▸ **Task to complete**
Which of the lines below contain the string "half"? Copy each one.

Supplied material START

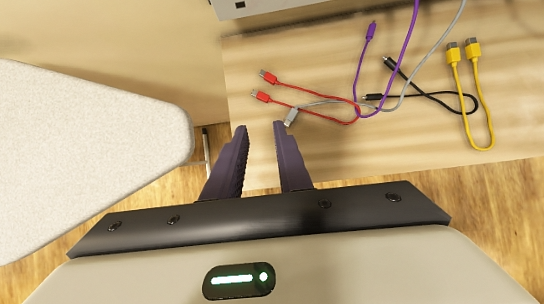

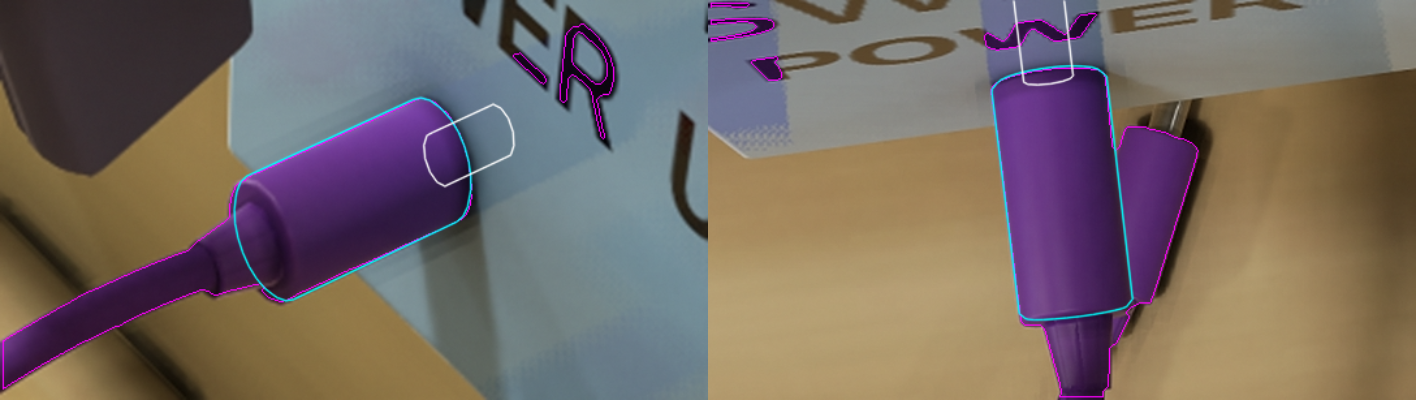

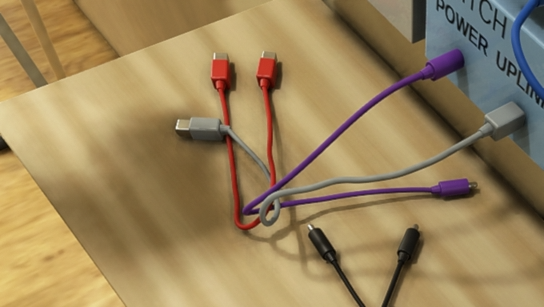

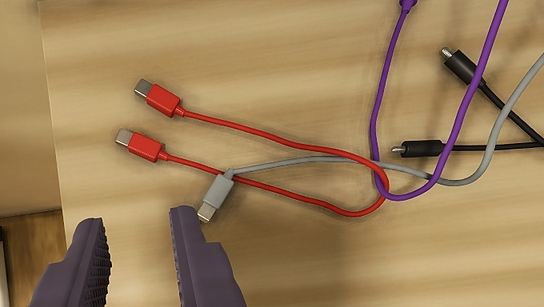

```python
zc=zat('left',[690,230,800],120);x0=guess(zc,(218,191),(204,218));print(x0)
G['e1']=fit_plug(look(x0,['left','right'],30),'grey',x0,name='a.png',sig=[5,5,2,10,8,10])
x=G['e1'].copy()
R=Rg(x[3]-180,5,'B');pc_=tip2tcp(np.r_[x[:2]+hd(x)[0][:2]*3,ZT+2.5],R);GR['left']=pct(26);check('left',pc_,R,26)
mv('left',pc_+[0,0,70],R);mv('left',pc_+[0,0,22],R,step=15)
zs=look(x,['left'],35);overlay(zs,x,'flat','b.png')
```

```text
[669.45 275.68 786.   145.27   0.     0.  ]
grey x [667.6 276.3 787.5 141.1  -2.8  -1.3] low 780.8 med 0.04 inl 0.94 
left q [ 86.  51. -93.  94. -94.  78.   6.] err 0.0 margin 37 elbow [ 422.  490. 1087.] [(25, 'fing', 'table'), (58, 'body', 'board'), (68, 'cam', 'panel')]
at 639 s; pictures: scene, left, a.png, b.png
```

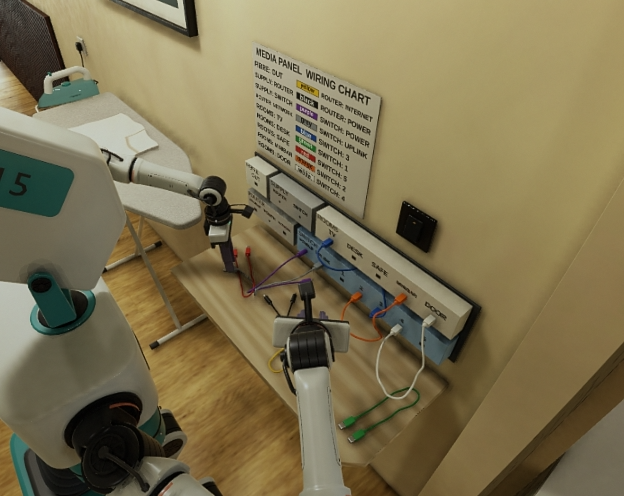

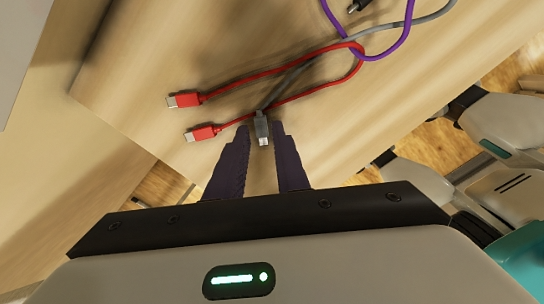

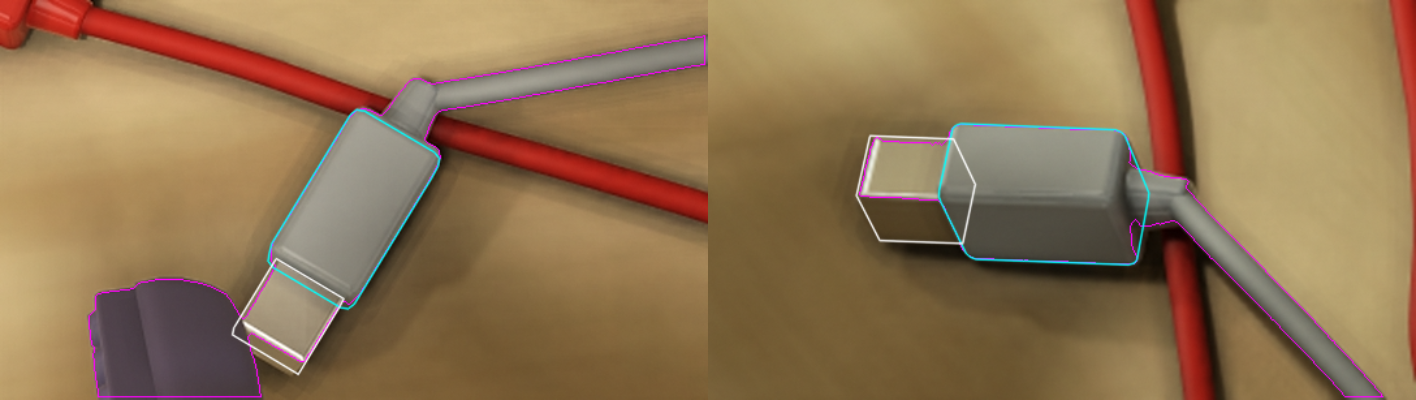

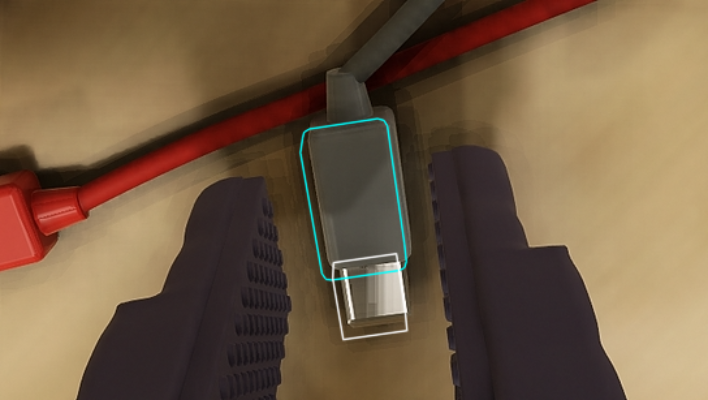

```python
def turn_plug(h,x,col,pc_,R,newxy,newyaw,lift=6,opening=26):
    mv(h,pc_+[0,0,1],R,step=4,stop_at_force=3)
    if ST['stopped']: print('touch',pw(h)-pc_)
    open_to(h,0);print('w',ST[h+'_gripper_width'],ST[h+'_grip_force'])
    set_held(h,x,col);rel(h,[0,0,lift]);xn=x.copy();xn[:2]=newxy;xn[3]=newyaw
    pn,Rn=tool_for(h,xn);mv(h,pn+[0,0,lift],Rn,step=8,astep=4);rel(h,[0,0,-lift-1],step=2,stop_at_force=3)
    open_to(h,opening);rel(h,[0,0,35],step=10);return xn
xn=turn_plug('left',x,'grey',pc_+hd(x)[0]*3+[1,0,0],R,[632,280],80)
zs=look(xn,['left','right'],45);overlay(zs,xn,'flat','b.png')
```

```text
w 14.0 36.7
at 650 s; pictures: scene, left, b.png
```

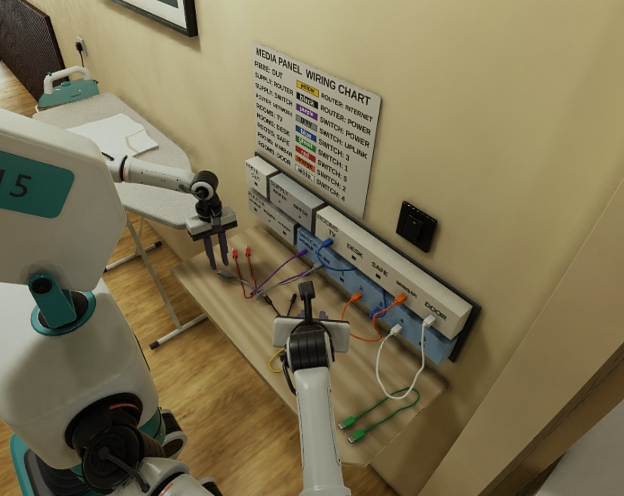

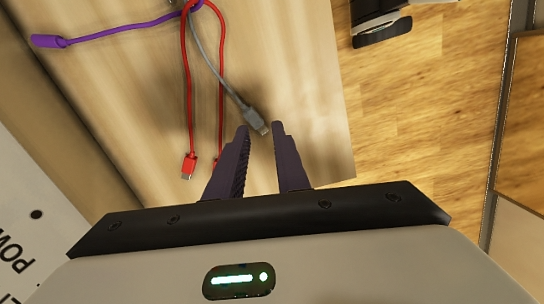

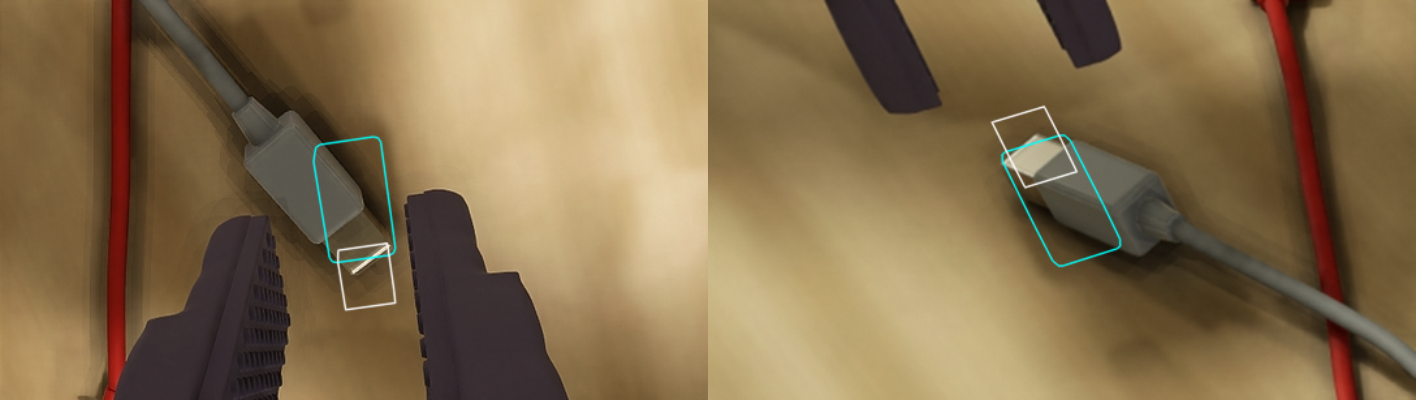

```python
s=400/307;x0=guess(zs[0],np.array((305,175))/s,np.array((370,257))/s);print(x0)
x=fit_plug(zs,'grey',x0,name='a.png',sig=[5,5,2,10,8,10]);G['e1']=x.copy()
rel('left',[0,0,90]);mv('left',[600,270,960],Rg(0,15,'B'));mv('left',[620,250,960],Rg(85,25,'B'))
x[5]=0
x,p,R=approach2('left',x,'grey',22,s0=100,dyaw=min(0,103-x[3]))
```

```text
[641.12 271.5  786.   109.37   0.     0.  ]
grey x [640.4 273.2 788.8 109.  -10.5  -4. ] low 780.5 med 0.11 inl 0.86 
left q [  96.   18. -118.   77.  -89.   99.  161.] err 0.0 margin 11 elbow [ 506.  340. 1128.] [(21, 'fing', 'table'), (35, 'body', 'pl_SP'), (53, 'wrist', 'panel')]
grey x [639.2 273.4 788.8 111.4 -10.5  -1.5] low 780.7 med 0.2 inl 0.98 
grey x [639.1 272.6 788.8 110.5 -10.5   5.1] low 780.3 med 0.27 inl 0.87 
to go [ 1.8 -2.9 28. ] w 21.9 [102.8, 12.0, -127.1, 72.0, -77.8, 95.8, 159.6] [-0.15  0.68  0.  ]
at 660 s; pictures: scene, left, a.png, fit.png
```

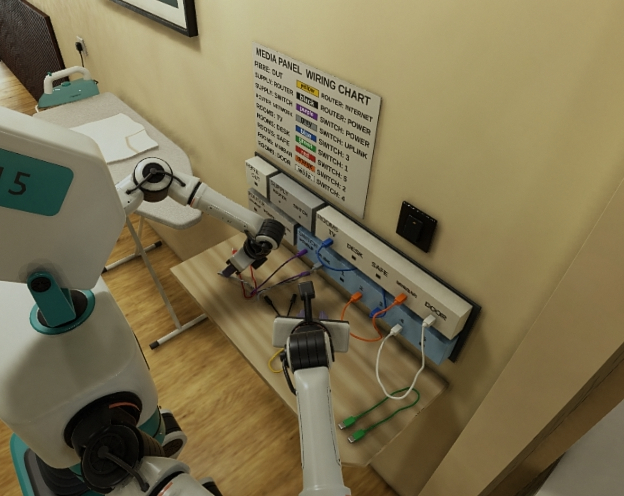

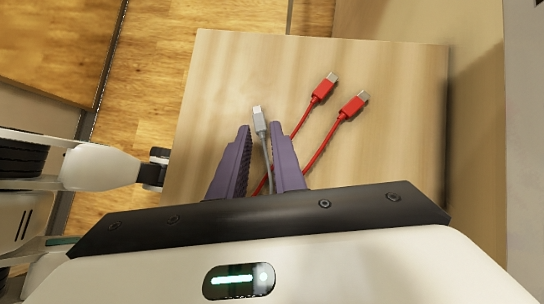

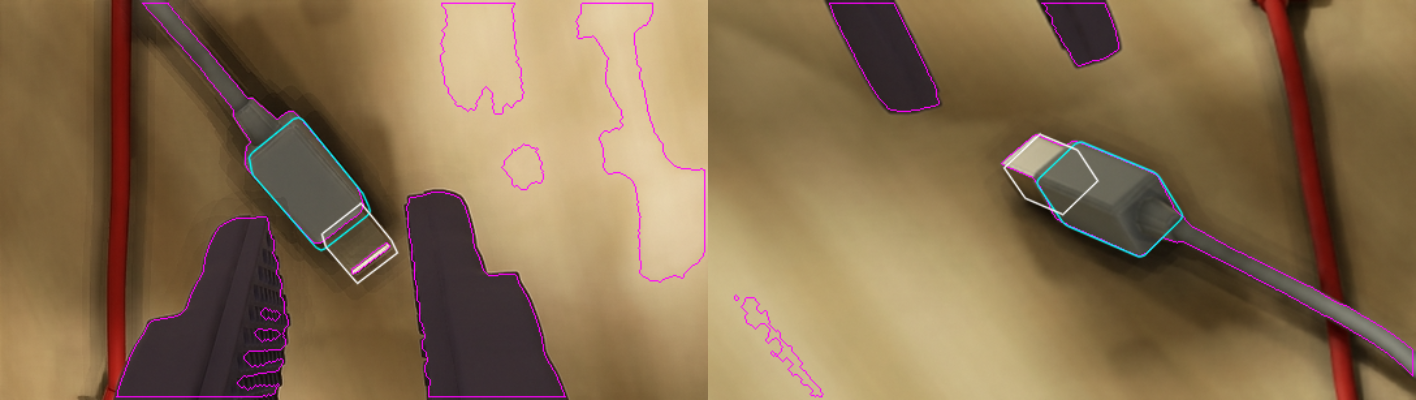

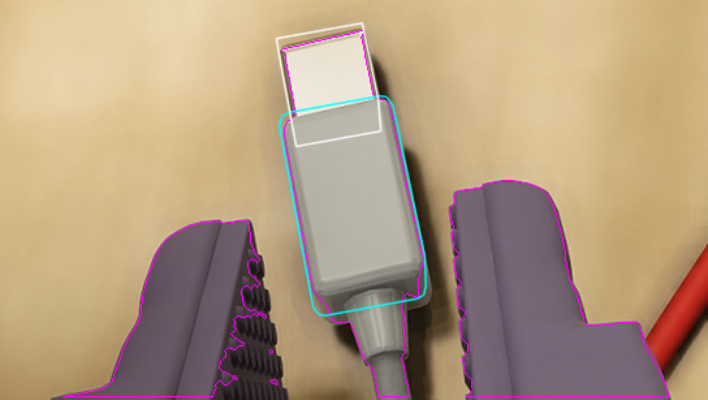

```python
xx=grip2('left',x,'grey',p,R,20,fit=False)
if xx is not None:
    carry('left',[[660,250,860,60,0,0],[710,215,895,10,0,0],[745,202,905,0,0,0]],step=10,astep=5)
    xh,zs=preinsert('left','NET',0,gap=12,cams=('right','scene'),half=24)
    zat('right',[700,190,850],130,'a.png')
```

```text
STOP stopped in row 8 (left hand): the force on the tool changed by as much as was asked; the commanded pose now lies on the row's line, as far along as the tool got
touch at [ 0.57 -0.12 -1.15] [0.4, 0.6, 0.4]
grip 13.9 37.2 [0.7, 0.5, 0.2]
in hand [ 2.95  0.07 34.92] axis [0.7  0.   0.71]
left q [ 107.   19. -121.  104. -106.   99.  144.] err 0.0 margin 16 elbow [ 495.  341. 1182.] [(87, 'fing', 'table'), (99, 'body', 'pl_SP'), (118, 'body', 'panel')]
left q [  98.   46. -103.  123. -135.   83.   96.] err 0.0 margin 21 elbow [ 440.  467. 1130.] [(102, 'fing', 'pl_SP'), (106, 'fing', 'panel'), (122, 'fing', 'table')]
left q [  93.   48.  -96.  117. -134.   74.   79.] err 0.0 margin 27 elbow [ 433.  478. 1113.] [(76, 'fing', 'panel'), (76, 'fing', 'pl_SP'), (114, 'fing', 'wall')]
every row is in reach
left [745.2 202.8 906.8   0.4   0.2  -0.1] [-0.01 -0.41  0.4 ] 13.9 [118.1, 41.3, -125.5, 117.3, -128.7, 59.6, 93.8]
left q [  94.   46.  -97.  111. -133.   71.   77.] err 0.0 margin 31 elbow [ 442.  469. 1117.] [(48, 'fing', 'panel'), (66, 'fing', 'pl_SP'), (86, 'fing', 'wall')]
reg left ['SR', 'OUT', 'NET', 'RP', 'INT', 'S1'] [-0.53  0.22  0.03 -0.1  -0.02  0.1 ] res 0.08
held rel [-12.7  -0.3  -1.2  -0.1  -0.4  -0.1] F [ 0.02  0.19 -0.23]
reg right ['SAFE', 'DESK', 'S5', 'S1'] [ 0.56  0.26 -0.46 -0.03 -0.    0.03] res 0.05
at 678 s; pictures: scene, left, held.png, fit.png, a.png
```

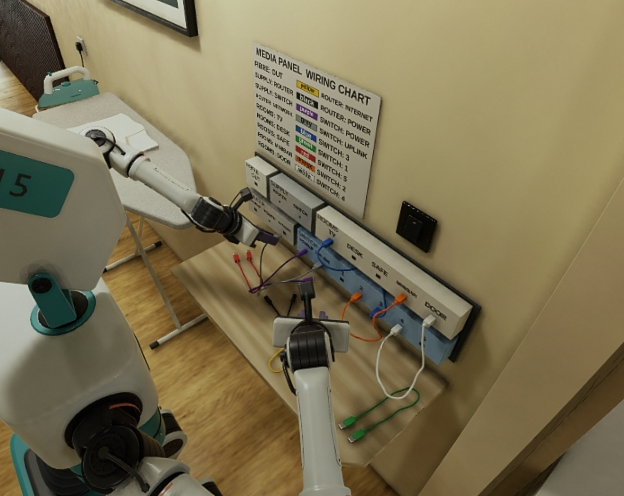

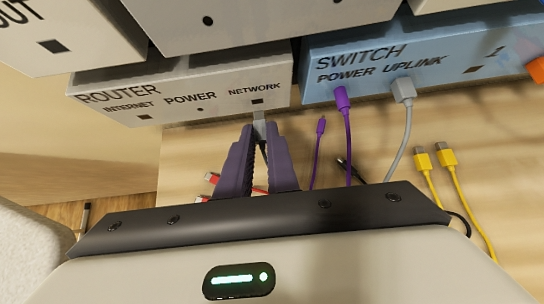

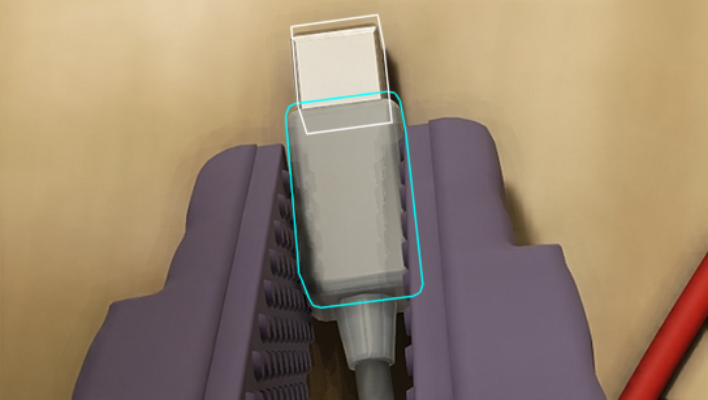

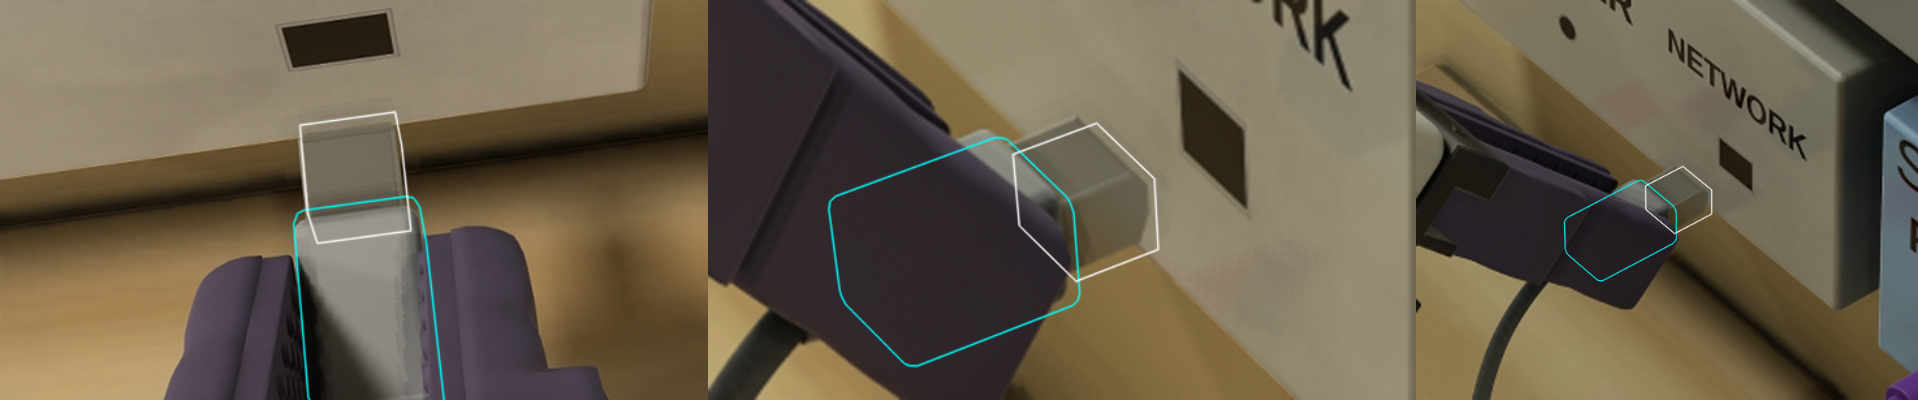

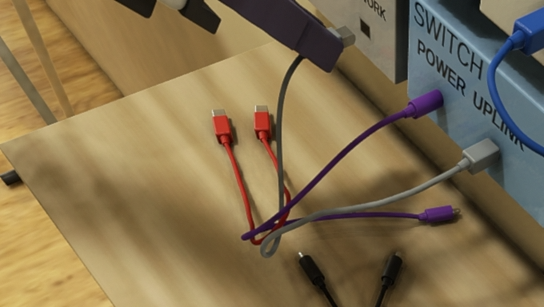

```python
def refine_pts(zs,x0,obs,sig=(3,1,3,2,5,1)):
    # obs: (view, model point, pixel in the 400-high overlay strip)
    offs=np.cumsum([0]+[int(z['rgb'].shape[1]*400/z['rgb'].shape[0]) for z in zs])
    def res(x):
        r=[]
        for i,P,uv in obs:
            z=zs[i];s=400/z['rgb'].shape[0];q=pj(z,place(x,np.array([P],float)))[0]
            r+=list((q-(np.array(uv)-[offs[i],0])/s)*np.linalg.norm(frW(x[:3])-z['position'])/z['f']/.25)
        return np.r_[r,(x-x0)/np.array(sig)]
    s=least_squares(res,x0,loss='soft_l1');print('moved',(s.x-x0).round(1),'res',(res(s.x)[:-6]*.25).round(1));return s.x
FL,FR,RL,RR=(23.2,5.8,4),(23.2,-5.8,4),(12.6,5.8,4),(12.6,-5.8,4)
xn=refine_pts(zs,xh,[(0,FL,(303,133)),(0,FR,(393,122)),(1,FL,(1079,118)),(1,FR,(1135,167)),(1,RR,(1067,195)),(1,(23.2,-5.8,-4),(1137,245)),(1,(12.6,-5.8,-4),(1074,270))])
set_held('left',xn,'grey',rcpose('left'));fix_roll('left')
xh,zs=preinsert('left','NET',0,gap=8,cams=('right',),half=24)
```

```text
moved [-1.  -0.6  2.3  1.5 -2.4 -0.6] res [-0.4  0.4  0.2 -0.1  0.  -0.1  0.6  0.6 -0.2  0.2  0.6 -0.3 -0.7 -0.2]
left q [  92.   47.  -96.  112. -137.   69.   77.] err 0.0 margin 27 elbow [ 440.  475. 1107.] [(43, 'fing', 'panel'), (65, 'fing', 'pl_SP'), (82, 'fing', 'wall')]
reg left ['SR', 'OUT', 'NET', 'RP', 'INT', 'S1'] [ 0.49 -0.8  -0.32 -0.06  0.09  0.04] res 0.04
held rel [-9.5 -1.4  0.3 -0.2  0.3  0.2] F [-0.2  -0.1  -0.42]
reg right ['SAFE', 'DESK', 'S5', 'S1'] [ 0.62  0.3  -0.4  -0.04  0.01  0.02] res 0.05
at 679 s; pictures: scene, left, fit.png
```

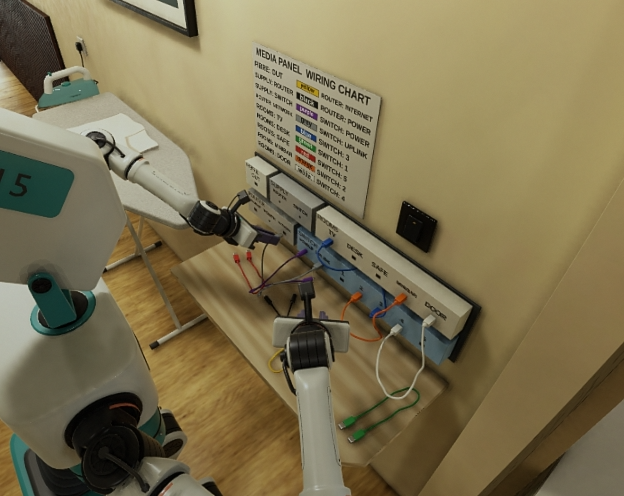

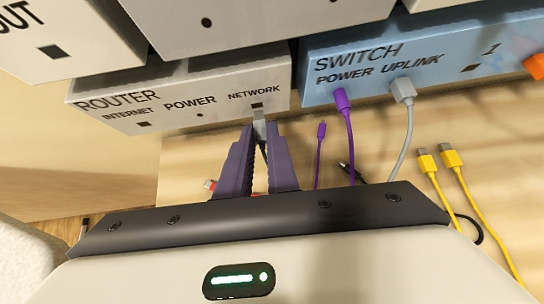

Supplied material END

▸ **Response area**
    xh,zs=preinsert('left','NET',0,gap=12,cams=('right','scene'),half=24)
xh,zs=preinsert('left','NET',0,gap=8,cams=('right',),half=24)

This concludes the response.